The world is large and out of our individual control. All we can handle is what life presents us in the moment from the points of view we have available to us, because we simply lack the informational resources, time, and energy to look at any matter from all possible angles or to look at all possible matters that may be presented to us. We have to do what makes sense, right now, using our guiding values and principles, and then let the chips fall where they may.

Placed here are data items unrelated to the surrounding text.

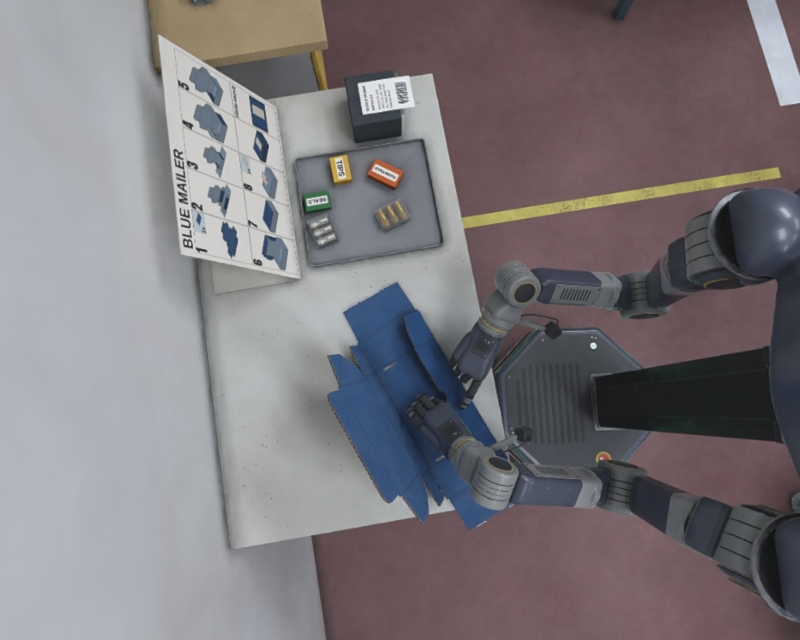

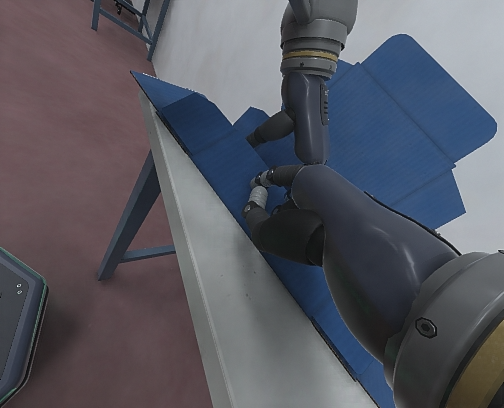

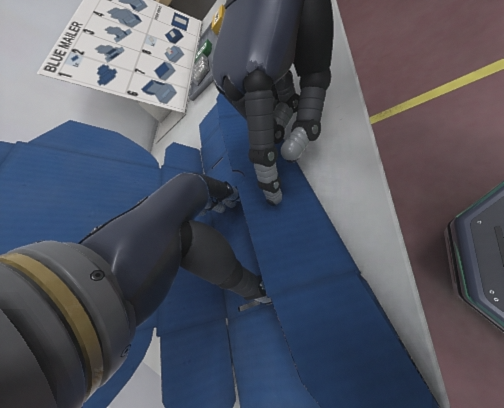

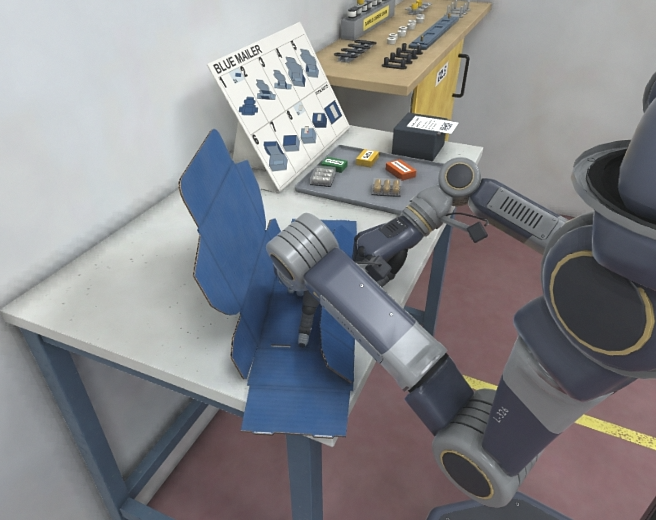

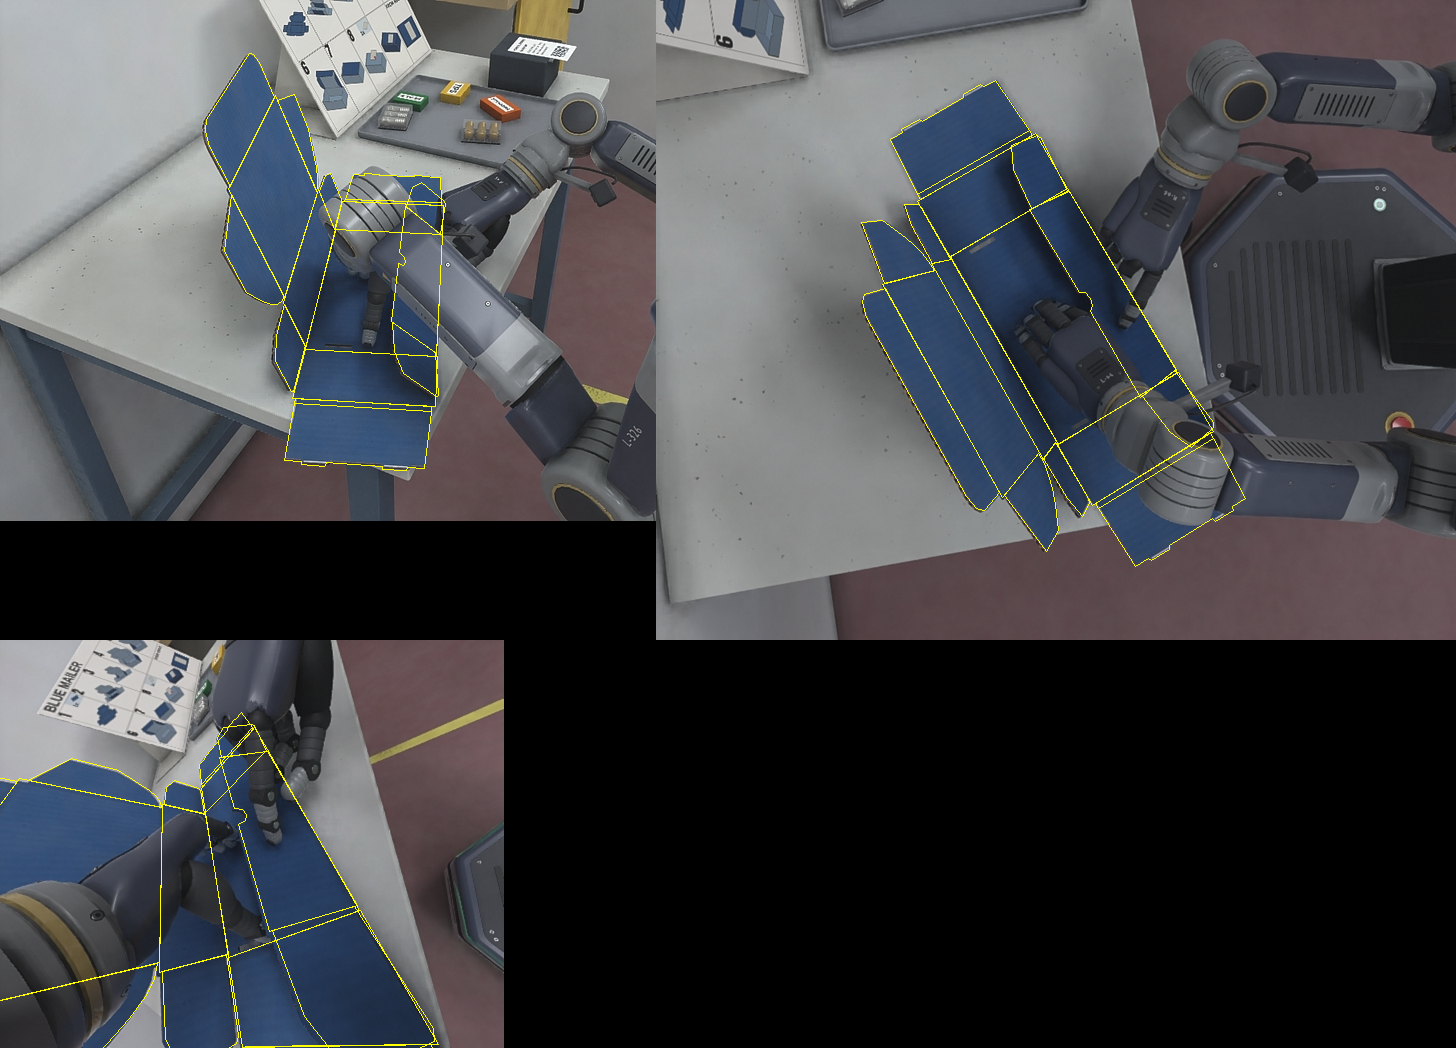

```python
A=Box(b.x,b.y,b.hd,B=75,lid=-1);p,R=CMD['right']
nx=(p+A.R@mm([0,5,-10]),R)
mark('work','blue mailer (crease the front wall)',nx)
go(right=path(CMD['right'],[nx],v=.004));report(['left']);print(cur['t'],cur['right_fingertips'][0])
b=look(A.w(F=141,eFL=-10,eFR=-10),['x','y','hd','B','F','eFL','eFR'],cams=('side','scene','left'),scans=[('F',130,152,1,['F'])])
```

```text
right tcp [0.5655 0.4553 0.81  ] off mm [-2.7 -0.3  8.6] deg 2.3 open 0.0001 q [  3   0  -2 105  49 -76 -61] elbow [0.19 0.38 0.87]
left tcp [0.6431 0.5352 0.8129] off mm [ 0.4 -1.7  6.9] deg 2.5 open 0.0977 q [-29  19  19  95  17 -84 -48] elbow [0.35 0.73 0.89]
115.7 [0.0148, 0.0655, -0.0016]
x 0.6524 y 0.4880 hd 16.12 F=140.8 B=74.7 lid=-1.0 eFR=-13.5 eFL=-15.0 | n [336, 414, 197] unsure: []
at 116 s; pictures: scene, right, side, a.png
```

Compare that to the quote at the top. The first quote is explicitly theistic and has faith in an inherent order to the apparent chaos of life, and makes reference to an “ethical life” (whatever that is). But the same basic model underlies both quotes: handle your domain, live your life, do not suppose that you can steer the universe, and don't bother with some hidden endgoal that you need to figure out to pursue.

Now, I fancy that the second quote comes from skepticism of ethical truths, a reluctant acceptance of determinism and fatalism, an appreciation of Nietzsche's Übermensch and Camus's absurdism (or perhaps just the parody of them that I've cobbled together based on what I have read) coupled with a good sense of humor that keeps me from thinking there's actually anything heroic or epic about either concept, a heavily reserved acceptance of some of Marcus Aurelius's ideas about operating according to ones place in the great machine of nature, and the leftover exhaustion from years of trying to figure out an objective meaning of life.

The first quote was written four years ago. By me. I had just barely left Christianity. Still had faith in some kind of objective ethical truths. No Camus. Hardly any Nietzsche. No Aurelius. Resentment toward determinism and fatalism. And as the up-my-own-ass tone of that earlier blog shows, a severely underdeveloped sense of humor. Has growth occurred? Yes. But the central nerve in my thinking is, at least in this area, the same.

Four years, and I'm just repeating myself. These are the kind of things you have to laugh about if you don't want to end up an alcoholic.